The South African rand weakened in early trading on Thursday as investors prepared for the release of the country’s first-quarter current account data, a key indicator of the nation’s external economic balance.
By 0551 GMT, the rand traded at 17.8425 against the US dollar, declining about 0.2% from Wednesday’s closing levels. Market participants are awaiting the South African Reserve Bank’s report due at 0900 GMT, which analysts predict will reveal a widening current account deficit.
According to a Reuters survey, economists forecast the deficit will widen to 0.9% of gross domestic product, up from the 0.4% shortfall reported in the previous quarter. Nedbank economists have echoed this outlook, attributing the expected deterioration to a slowdown in export growth coupled with rising import demand.
In a recent research note, Nedbank analysts said the trade surplus is likely to have contracted in the first three months of 2025 due to these trends. They also pointed to a worsening non-trade deficit, explaining that increased income payments abroad outpaced income receipts, adding pressure on the current account.

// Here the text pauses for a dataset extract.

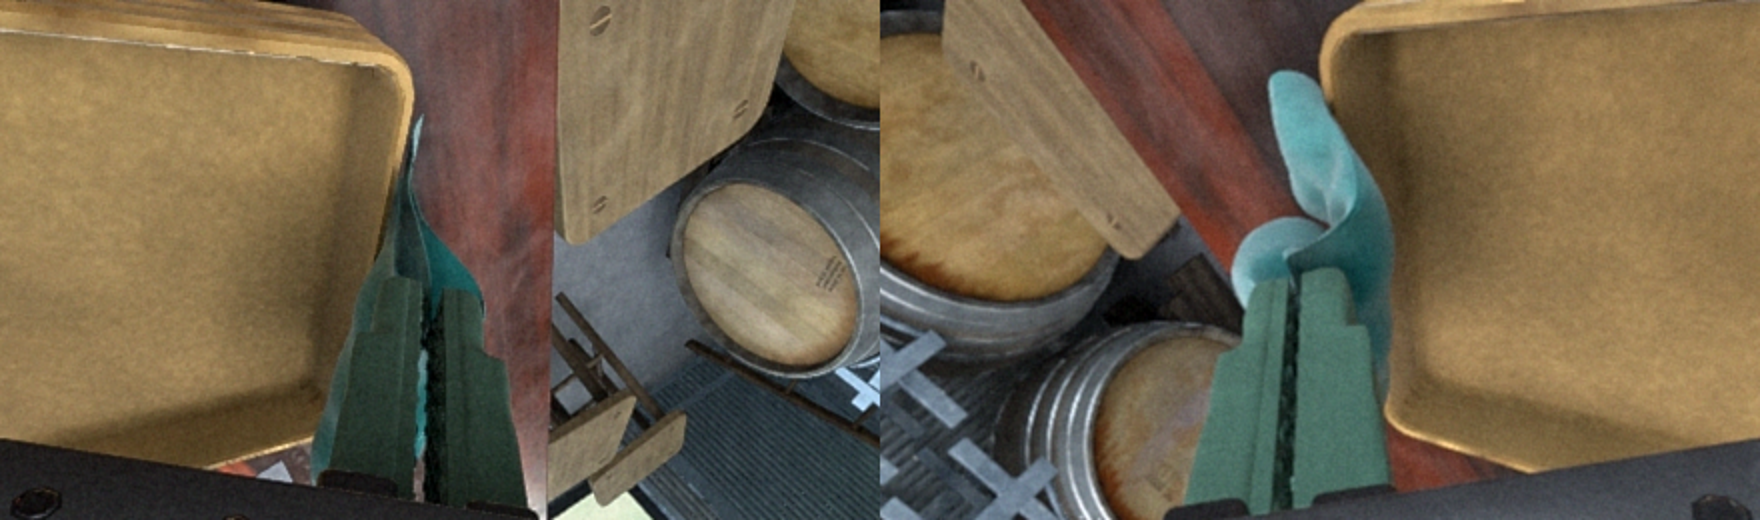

Meanwhile, the country’s benchmark 2035 government bond showed modest gains in early trade, with yields falling 0.9 basis points to 9.991%. This slight yield drop indicates a cautious but steady demand for South African debt amid currency volatility.
As the market awaits the official figures, attention remains focused on how South Africa’s external accounts will influence the rand’s performance and investor confidence going forward.